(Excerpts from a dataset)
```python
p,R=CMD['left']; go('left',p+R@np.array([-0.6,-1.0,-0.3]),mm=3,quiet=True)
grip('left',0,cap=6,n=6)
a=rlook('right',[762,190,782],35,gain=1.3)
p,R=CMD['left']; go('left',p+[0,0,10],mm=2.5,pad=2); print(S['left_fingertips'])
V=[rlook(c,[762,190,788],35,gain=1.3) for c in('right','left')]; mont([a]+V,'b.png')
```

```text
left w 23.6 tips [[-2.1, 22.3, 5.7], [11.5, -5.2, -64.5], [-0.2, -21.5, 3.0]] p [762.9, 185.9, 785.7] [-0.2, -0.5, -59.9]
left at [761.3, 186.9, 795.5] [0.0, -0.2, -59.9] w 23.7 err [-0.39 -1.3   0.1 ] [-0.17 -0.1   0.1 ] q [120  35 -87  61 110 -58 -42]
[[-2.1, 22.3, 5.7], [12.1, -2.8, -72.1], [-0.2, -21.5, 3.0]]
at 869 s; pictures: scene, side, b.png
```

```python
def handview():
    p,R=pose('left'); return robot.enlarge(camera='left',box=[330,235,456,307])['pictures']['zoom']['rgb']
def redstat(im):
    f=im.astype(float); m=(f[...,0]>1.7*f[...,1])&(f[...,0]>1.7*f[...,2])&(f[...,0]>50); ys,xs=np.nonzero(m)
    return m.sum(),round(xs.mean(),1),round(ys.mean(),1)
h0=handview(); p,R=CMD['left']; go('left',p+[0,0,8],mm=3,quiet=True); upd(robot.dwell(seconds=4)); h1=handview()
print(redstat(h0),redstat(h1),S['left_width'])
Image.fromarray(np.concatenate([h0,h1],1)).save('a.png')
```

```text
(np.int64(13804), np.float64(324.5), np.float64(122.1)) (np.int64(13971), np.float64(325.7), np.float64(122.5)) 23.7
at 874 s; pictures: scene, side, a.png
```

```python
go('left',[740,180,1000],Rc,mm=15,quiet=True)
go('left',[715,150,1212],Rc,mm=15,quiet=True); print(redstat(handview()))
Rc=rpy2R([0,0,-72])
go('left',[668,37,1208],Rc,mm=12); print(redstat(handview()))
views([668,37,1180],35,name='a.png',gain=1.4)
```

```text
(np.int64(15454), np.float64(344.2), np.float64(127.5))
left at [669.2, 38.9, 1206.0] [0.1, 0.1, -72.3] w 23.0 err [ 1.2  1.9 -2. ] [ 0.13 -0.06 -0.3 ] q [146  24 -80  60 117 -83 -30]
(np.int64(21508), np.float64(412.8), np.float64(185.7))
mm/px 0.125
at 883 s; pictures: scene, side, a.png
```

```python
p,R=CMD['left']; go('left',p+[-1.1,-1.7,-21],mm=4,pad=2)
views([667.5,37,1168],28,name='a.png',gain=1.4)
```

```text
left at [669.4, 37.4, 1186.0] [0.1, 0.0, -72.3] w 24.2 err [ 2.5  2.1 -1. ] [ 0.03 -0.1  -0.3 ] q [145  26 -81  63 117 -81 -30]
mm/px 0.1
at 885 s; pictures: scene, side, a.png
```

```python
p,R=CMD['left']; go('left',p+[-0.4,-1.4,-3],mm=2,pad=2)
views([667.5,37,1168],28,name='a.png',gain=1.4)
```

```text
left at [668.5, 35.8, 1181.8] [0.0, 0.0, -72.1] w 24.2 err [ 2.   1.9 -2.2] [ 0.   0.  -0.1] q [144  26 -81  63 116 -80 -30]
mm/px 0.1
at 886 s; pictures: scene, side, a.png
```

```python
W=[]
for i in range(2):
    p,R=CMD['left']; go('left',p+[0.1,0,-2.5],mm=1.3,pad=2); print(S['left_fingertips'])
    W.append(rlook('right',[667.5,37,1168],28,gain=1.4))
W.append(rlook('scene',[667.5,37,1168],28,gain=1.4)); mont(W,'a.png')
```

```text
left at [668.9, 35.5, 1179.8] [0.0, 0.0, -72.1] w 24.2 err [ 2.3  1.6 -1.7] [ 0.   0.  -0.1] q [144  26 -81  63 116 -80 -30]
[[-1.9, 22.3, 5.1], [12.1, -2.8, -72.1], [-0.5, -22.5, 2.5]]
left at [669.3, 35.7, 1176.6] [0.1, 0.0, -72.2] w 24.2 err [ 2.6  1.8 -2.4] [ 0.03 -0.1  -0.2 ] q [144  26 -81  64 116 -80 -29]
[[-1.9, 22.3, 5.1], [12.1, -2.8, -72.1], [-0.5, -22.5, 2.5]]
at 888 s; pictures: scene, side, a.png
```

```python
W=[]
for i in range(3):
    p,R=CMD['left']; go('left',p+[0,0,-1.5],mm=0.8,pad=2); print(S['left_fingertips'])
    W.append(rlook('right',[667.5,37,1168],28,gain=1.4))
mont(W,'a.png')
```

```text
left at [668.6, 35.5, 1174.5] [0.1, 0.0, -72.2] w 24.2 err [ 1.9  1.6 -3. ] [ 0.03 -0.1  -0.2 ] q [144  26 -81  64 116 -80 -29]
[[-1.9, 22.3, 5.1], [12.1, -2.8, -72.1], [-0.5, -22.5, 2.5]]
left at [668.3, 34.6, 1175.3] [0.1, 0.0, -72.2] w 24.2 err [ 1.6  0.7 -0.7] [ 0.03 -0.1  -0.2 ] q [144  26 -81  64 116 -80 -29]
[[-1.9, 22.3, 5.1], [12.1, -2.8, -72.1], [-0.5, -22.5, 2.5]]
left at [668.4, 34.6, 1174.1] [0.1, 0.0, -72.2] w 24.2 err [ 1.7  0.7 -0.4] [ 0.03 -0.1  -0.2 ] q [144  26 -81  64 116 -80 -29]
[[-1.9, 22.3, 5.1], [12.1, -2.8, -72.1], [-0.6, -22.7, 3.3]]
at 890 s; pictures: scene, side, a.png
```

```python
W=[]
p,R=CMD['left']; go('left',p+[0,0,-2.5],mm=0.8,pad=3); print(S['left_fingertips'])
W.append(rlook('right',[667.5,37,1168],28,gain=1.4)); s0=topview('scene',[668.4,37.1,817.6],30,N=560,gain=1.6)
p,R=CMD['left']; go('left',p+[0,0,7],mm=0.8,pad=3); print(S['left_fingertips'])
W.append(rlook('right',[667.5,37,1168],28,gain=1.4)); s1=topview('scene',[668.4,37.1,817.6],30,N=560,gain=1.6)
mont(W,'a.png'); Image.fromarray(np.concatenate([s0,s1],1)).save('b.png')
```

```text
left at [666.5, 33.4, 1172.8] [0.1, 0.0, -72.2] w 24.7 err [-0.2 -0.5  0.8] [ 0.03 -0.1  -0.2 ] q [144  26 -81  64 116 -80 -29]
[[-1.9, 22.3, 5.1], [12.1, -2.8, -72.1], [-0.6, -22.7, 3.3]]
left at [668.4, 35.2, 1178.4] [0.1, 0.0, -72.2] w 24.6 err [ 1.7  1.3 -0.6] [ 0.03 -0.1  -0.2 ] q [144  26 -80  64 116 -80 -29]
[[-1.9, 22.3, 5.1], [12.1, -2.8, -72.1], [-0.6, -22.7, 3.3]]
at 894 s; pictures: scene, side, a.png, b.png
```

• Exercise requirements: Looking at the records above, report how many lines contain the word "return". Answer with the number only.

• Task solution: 2